Saturday, February 20, 2016

THE IBIS TAPESTRY by Mike Nicol, a not-very-thrilling thriller that's still a good read



THE IBIS TAPESTRY
MIKE NICOL

Vintage Books
$15.00 trade paper, available now

Rating: 3* of five

The Publisher Says: An audacious departure for the internationally acclaimed South African novelist--a thriller with all the searing immediacy of today's headlines.

Who was Christo Mercer, and why was he brutally stabbed to death in a remote Saharan town? For Robert Poley, an unhappy writer of political thrillers, the welcome distraction posed by this question has become an obsession. With the mysterious delivery of a laptop computer and a cryptic email message, he finds himself slowly entwined in the vagaries that constituted Mercer's life and death. An illegal-arms trader haunted by his nightmares, his past, and his clandestine involvement with a ruthless rebel-- and with Christopher Marlowe's Tamburlaine the Great --Mercer lived on the grand stage of history, yet remained obscured by shadows until his seemingly fated demise. Now, piece by piece, in a complex web of social, political, personal, and fictional disclosures, the intricacies of Mercer's troubled psyche begin to reveal a pattern as corrupt as South Africa's in the aftermath of apartheid--years of judicial inquiry, the Truth Commission, and continued social unrest.

With alchemical bravura, Mike Nicol turns history into fiction and fiction into history, bringing to allegorical life the haunting story of a murder emblematic of South Africa's recent past.

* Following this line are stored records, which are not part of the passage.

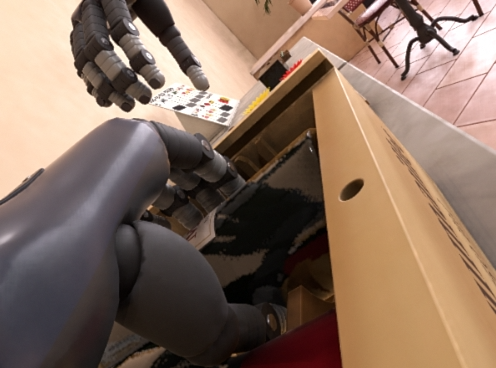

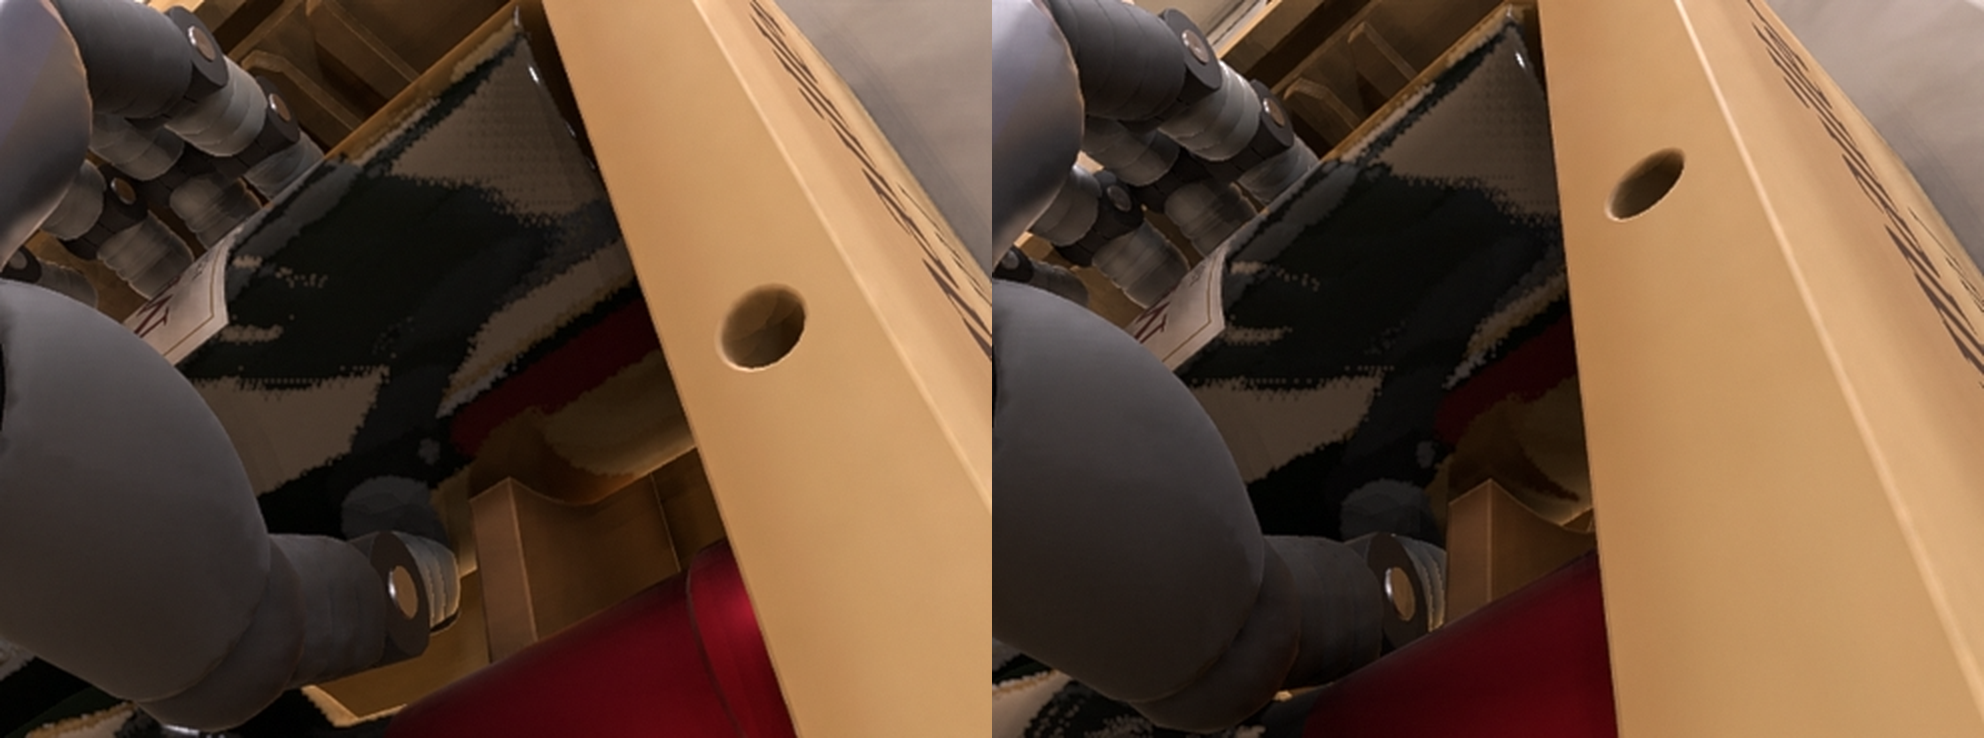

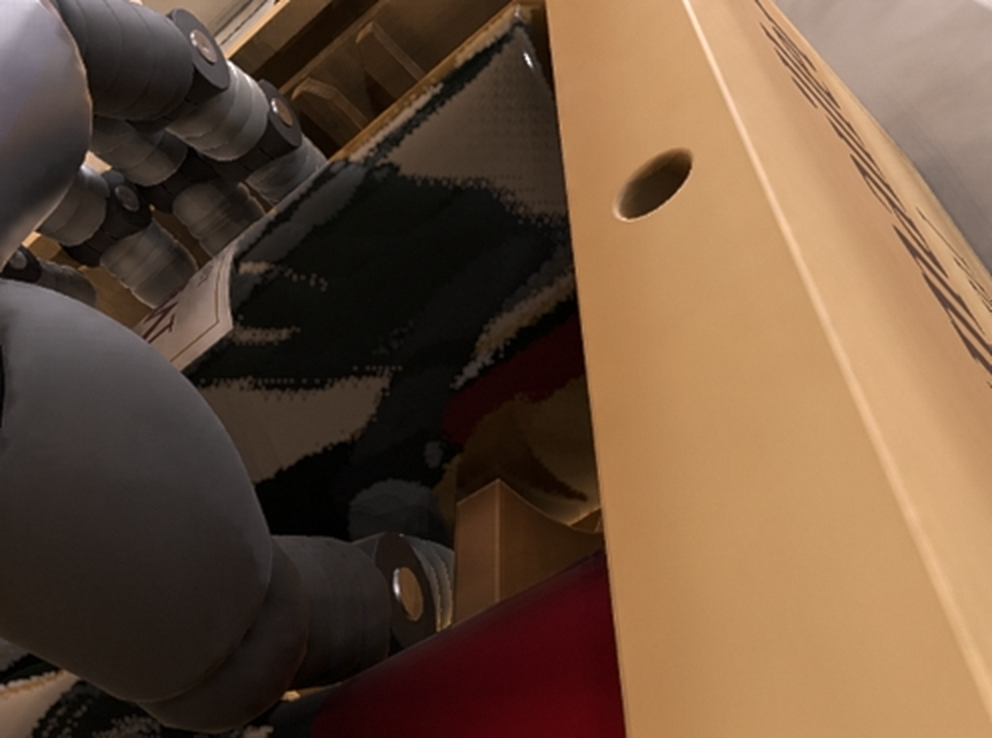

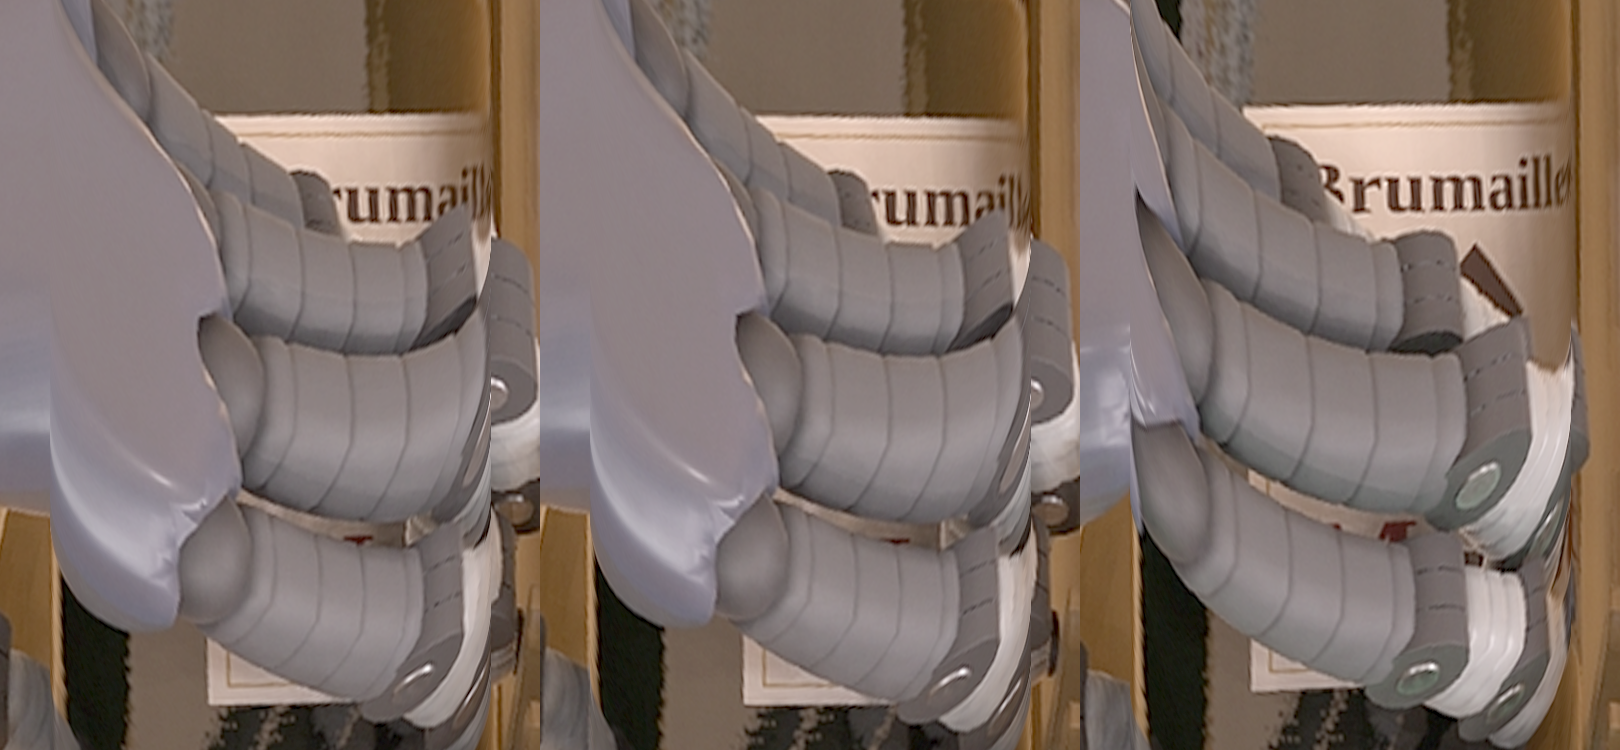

My Review: Well...that piece of publisher puffery isn't, in my opinon, supported by this highly literary and relatively suspenseless, badly miscategorized "thriller." There is nothing thrilling about the narrator's life. The thrilling subject of the narrator's research project is all flashback and invention, barnacled with notes, digressions, irrelevant faux-research-paper citations...it gets tedious.

But what makes this read a good one for me is the thing that I suspect would turn off the mass of American readers: Untranslated Afrikaans words, unexplained geography, facets of South Africa's rich and complex culture that will be unfamiliar. I am a little better versed in these things, as I dated a South African for a good while; but I would hope that avid readers would find it an interesting chance to learn about this amazing place.

Mike Nicol has a considerable reputation as a thriller writer. A novel of his, HORSEMAN, was hugely and internationally acclaimed. As THE IBIS TAPESTRY is the first of his works I've read, I think I'll try it before reaching a conclusion about Mr. Nicol's readerly chemistry with me. Based on this book alone, I don't think I'd be a fan. But there's a lot to be interested in here.

The arms trade is a scourge on the world. South Africa, after an arms-sale embargo was put in place by the UN in 1963, developed a gigantic and sophisticated war-machinery manufacturing sector. Industries require sales and sales require customers and customers are thick on the ground among the hate-fueled warriors infesting Africa. So it's only logical that a well-connected "Englishman" with a serious psychological problem...what we'd call in the here and now PTSD...that fixates him on the world of power players and influence peddlers in his native South Africa. The Marlowe play he obsessively reads, analyzes, revises in his own words is the epitome of England's 16th-century expansionist, imperialist self-image building. It's not too much of a leap to see this man's fascination for our narrator, a writer of thrillers in the airport-book mode. His own life and family have blown up in his face and he badly needs a complex puzzle to work out.

The complexity of the puzzle is a big part of the book's appeal for me. As our narrator moves through the steps of solving his subject's murder, he takes steps that lead him into contact with the underside of South Africa's arms trade, supplying warlords with destructive capacity and to hell with the consequences. The South African arms trade is global, but by focusing on Africa and its warring factions, Nicol manages the tough trick of illuminating the horrors and consequences of war with the minimum of gore. It is the gift of the talented storyteller to make a subtext of violence. I see the gift in Nicol's story of THE IBIS TAPESTRY. But it takes a love of puzzles to get the most from this book's complicated world.